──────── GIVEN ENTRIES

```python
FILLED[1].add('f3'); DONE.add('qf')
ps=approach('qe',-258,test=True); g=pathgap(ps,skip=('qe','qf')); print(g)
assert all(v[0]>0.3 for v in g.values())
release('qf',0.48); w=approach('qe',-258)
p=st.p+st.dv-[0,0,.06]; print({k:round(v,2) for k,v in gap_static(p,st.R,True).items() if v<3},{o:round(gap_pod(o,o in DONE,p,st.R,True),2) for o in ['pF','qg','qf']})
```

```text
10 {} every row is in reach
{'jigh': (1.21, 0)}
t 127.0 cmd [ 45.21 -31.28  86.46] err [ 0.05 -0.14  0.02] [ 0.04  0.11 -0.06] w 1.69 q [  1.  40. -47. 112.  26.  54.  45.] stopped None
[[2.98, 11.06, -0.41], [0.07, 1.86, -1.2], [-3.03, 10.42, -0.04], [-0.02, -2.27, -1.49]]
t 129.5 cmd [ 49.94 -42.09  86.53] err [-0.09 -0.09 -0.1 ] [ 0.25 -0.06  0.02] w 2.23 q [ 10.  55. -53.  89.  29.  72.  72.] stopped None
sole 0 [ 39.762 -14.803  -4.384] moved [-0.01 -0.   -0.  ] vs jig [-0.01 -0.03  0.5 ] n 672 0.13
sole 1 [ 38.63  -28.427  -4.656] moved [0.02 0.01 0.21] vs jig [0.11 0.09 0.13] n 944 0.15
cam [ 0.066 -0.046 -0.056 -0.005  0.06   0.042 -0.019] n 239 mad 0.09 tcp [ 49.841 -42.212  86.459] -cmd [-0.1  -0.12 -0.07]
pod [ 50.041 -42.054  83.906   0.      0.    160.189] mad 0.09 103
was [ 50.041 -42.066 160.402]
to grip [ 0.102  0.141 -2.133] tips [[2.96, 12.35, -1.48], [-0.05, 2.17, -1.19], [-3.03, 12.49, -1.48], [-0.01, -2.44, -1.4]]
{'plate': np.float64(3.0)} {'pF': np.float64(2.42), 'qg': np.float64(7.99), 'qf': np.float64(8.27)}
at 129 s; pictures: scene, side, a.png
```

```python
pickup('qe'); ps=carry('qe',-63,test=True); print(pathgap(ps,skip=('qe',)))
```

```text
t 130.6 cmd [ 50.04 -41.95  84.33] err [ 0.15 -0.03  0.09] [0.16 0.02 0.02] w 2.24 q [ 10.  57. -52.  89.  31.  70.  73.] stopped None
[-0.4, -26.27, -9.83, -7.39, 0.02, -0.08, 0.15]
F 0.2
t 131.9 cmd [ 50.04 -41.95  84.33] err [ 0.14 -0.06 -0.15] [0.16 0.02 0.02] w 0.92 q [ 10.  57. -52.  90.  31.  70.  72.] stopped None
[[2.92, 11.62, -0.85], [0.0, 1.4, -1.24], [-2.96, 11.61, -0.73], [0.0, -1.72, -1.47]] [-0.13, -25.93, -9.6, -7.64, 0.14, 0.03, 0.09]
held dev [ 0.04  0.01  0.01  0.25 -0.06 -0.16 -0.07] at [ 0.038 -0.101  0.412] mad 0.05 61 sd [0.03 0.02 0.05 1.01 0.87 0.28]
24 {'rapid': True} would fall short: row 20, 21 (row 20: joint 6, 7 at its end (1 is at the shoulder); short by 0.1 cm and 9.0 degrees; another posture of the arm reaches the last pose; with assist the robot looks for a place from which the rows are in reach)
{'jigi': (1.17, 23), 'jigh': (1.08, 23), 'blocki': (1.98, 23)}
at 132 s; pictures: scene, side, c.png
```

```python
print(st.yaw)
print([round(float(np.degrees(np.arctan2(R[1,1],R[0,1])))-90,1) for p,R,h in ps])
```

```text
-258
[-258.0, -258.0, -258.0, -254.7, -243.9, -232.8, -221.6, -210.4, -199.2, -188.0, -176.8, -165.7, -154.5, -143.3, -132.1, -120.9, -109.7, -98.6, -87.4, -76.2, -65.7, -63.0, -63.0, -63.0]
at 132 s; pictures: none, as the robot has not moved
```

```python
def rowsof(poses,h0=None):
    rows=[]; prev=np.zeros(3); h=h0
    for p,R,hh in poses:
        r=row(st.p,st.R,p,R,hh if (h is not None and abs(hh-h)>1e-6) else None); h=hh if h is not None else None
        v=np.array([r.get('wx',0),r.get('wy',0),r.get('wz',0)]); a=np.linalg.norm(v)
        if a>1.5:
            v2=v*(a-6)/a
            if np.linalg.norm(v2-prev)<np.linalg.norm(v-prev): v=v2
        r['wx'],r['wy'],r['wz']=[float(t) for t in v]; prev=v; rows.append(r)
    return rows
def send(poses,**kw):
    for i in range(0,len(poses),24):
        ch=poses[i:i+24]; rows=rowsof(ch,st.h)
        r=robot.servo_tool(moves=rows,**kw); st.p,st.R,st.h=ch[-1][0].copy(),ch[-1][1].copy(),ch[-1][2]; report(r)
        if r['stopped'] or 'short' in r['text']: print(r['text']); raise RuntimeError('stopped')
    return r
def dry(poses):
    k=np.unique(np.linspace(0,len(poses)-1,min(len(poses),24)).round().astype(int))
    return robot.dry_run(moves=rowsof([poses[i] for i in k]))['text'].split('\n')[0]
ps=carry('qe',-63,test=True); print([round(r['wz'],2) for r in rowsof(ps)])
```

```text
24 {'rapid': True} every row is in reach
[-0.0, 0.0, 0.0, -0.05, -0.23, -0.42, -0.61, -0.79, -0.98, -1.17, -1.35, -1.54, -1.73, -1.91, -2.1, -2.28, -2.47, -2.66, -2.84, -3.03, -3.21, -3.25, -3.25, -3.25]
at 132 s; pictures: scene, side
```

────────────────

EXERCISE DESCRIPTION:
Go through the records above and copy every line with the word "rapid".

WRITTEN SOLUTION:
24 {'rapid': True} would fall short: row 20, 21 (row 20: joint 6, 7 at its end (1 is at the shoulder); short by 0.1 cm and 9.0 degrees; another posture of the arm reaches the last pose; with assist the robot looks for a place from which the rows are in reach)
24 {'rapid': True} every row is in reach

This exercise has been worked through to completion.